P. acnes is produced in excess as a result of several successive factors that proceed in a cascade of events. First, an increase in the production of androgens (sex hormones), which most notably occurs during puberty, stimulates the hyperactivity of sebaceous glands—microscopic glands responsible for the greasiness of the skin. Hyperactive sebaceous glands then augment the formation of sebum and keratin—a protein that is the main constituent of hair. Sebum and keratin in excess then make skin oily and clog pores, respectively. The pores, now clogged, accumulate dirt that would have otherwise been excreted, while the sebum creates an environment where P. acnes can flourish. Then the P. acnes secrete several proteins, including digestive enzymes, which allow for the absorption of sebum and the acquisition of other nutrients to further stimulate their growth.

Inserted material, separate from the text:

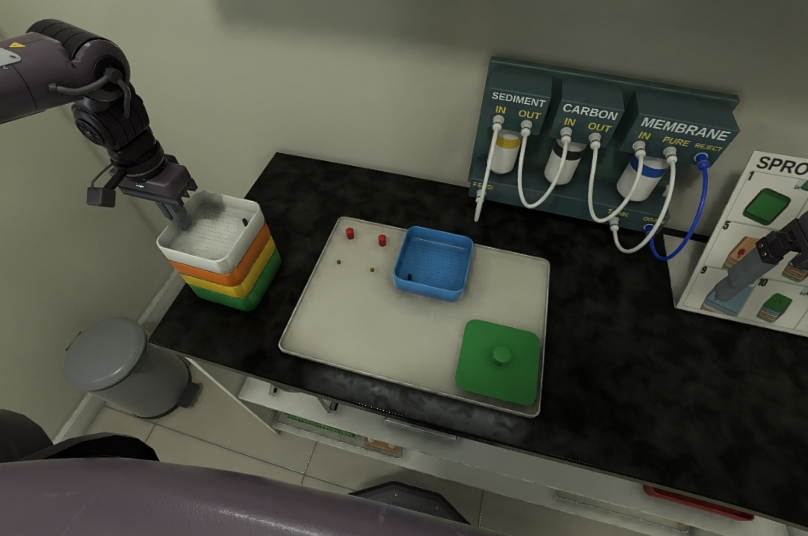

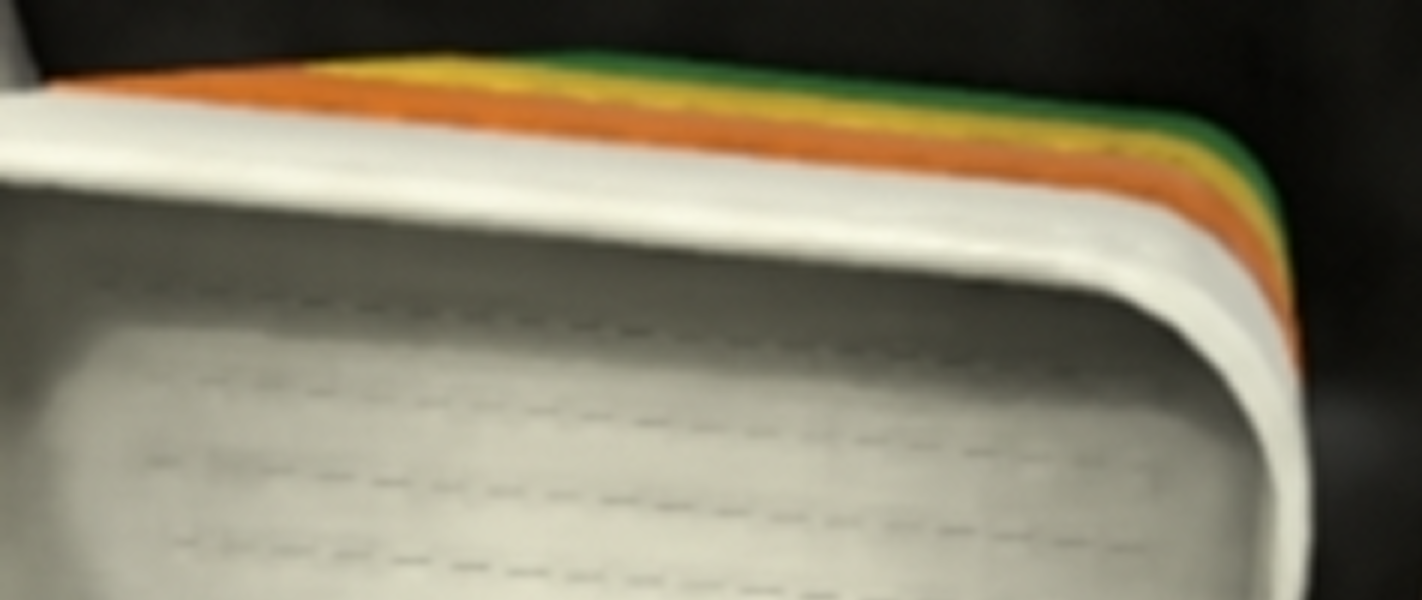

The proteins released by P. acnes also promote leukocyte (white blood cell) migration and follicular rupture. Subsequently, the numerous white bloods cells infiltrate around the hair follicles, triggering inflammation (Jappe et. al, 2002). The inflammation then leads to the destabilization of the layers of the cell that forms the wall of the skin, resulting in the various trademarks of acne such as pimples and blackheads.

Characteristics of P. acnes

Compared to those without acne, the number of P. acnes present in individuals with acne reveals a startling difference of 84,412 P. acnes organisms per square cm (Leyden, 2001). As a result, current studies on acne have focused on illustrating and expounding upon the physical and functional characteristics of P. acnes.

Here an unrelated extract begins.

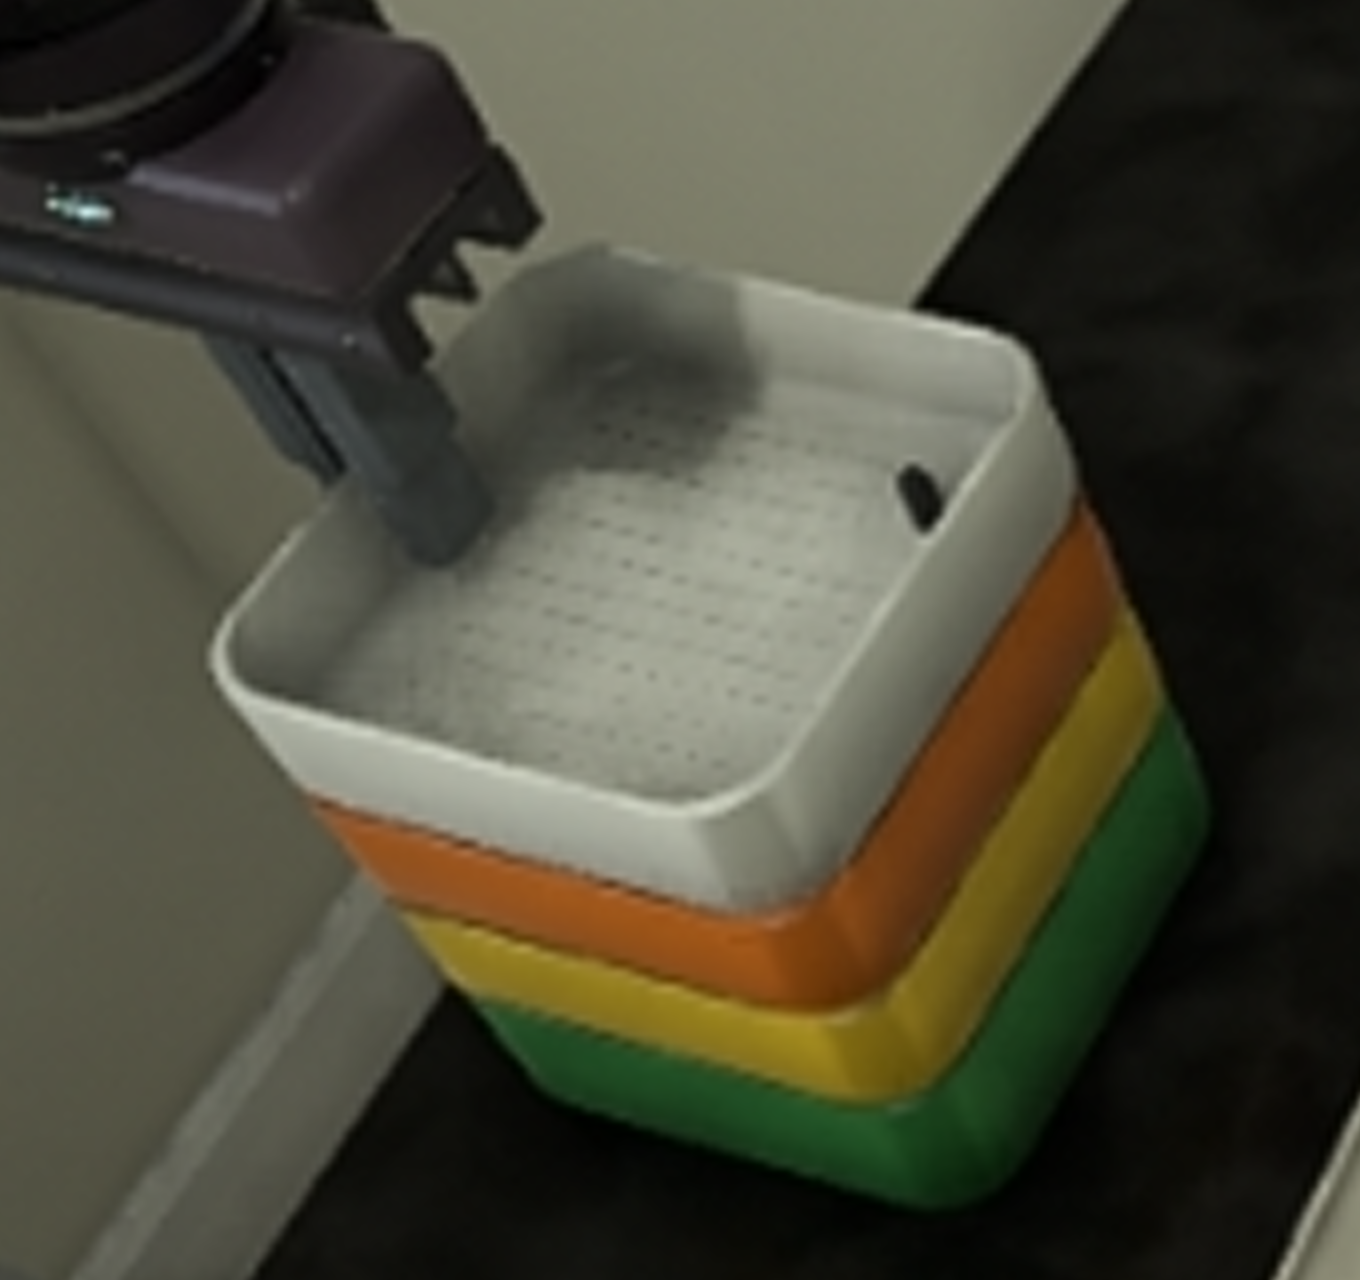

Figure 1. Left- Rod shaped P. acnes seen through Scanning Electron Microscopy. Lines represent 1µm in length (Leyden, 2001). Right- Propionibacterium acnes grown in thioglycollate medium, stained with crystal violet. A 100x objective was used (Jappe et al., 2002).

Figure 1

P. acnes is gram-positive bacteria, which means it stains purple in Gram’s method—a staining technique used to distinguish between two categories of bacteria, positive and negative, based upon their ability to retain crystal violet (purple) or safranin (pink) dye, respectively (Figure 1). The bacterium is a facultative anaerobe—it has the advantageous ability to grow in both the presence and absence of Oxygen. Its cells are rod (football) shaped and are non-motile. It is a small bacterium approximately 0.5 µm wide and 1.5 µm long (Jappe et. al., 2002). Its small size is favorable—for both itself and the host cell—as it is found in significant amounts in extremely minute areas within the skin. Moreover, P. acnes is photosensitive; it reacts to light by absorbing photons (light particles) of specific wavelengths and transmitting the energy absorbed to surrounding molecules.